Kritik muncul karena ada gelagat dan fakta bahwa acara-acara di televisi adalah senjata mencari uang dengan “mengutuk” penonton sebagai umat dan korban. Acara infotainment, sinetron, talk show, kuis, atau reality show dengan kiblat selebritas kerap mengantarkan penonton pada tabrakan etika, humanisme, spiritualitas, intelektualitas, dan kesadaran rasionalitas. Acara-acara televisi memang menjadi “menu lezat tapi mematikan.”
* * *
Buku-buku tentang budaya populer atau cultural studies pantas jadi referensi untuk membaca dan menilai pelbagai program acara televisi dan sihir selebritas. Sekian buku-buku terjemahan: Populer Culture: Pengantar Menuju Teori Budaya Populer (2003) oleh Dominic Strinati, Teori Budaya dan Budaya Pop: Memetakan: Lanskap Konseptual Cultural Studies (2003) oleh John Storey, Cultural Studies: Teori dan Praktik (2005) oleh Cris Barker, Cultural Studies dan Kajian Budaya Pop (2007) oleh John Storey, dan Media dan Budaya Populer (2008) oleh Graeme Burton. Muatan dalam buku-buku itu reflektif, provokatif, dan kritis untuk jadi bekal membaca televisi dan selebritas.

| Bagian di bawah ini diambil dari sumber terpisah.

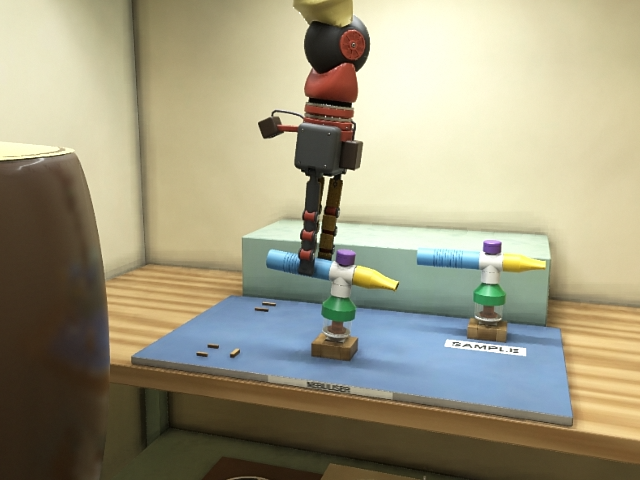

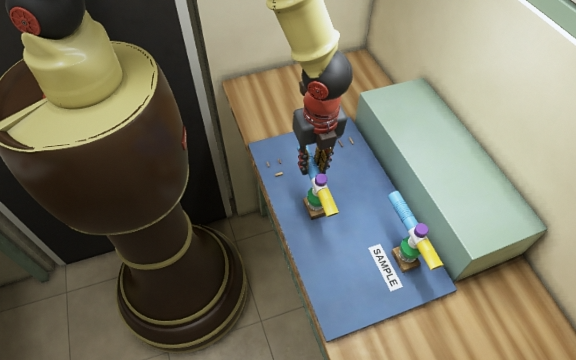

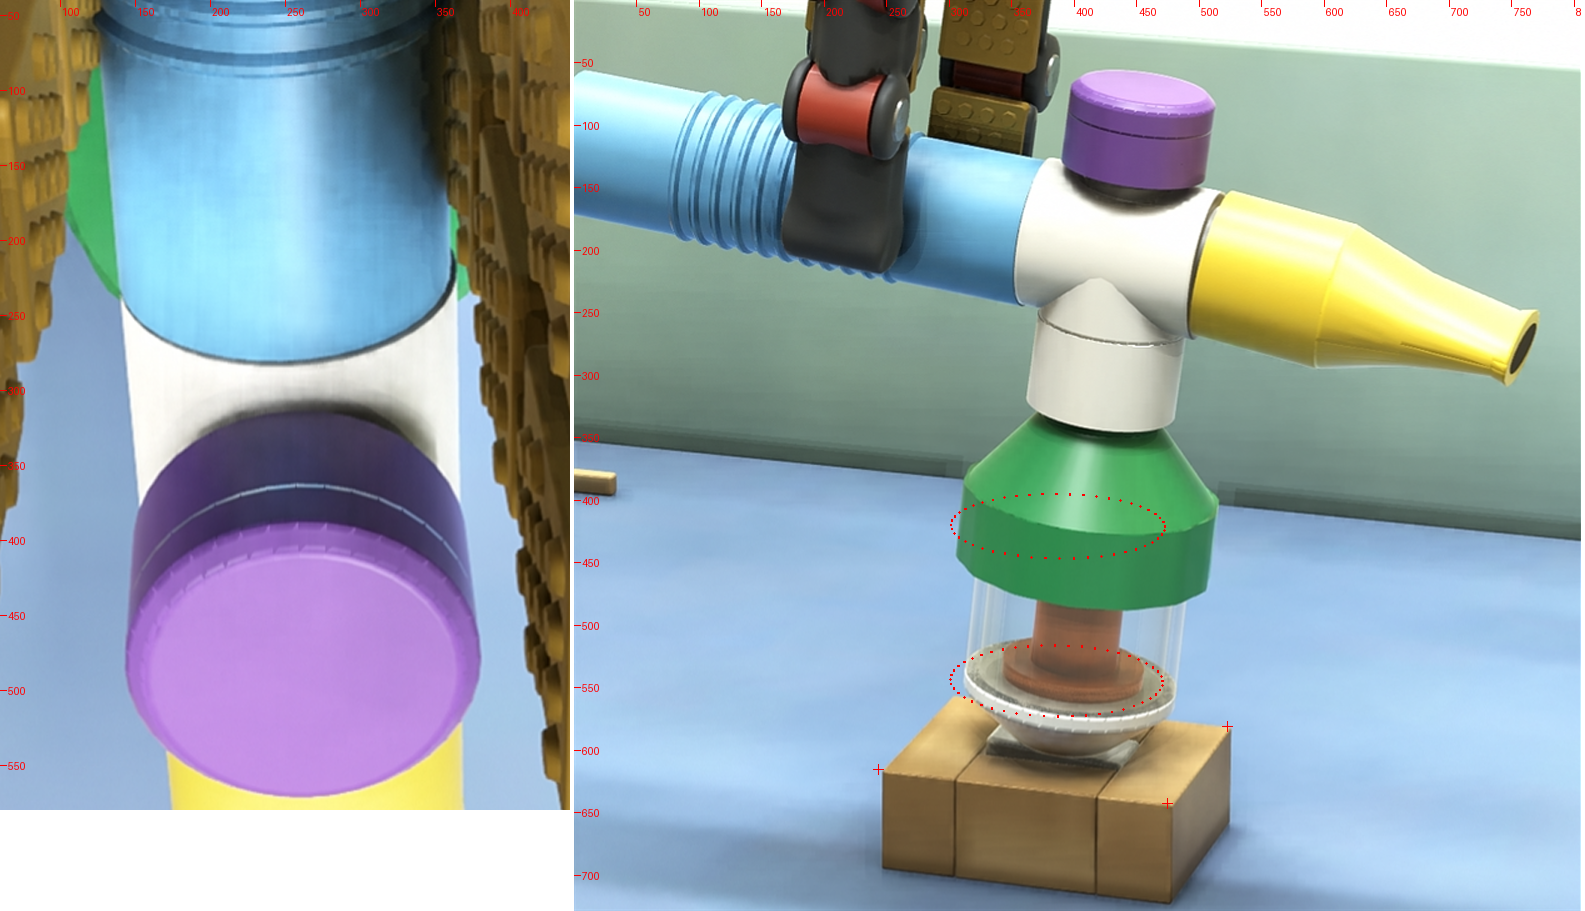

Penerbitan buku-buku itu merepresentasikan antusiasme publik pembaca dalam menyusun argumentasi untuk melancarkan kritik atas lakon-lakon televisi. Yasraf Amir Piliang dalam buku Postrealitas: Realitas Kebudayaan dalam Era Postmetafisika (2004) mengungkapkan: “Televisi adalah kotak jiwa yang mengandung pelbagai citra semu, rayuan palsu, dan simulakrum realitas.” Penonton sebagai umat setia bakal diarahkan untuk melakukan “bunuh diri” rasionalitas.Kritik terhadap televisi memang memuat daftar panjang serangan dan senjata. Bagaimana kritik untuk lakon televisi hari ini?
Gosip selingkuh, perceraian, kekerasan, pesta, pacaran, atau bualan dari kaum selebritas terus mengalami pembesaran dan pelipatgandaan sebagai informasi dan hiburan dalam program-program televisi di Indonesia. Kritik dalam bentuk esai atau artikel di media massa cetak dan penerbitan buku mungkin sekadar tanda seru kecil karena tak sanggup meruntuhkan iman pembuat program acara televisi dan penonton televisi?
Selebritas pada hari ini adalah lakon menggemaskan dan mengenaskan dalam acara-acara televisi. “Aku selebritas maka aku penting” menjadi fakta dan tanda seru untuk nasib penonton. Negeri dengan rakyat yang suntuk dan repot memikirkan selebritas adalah negeri ironi dan tragedi. Siapa mau percaya dengan ungkapan provokatif Jean Baudrillard (1983): “Televisi lebur dalam kehidupan dan kehidupan lebur dalam televisi?” Begitukah?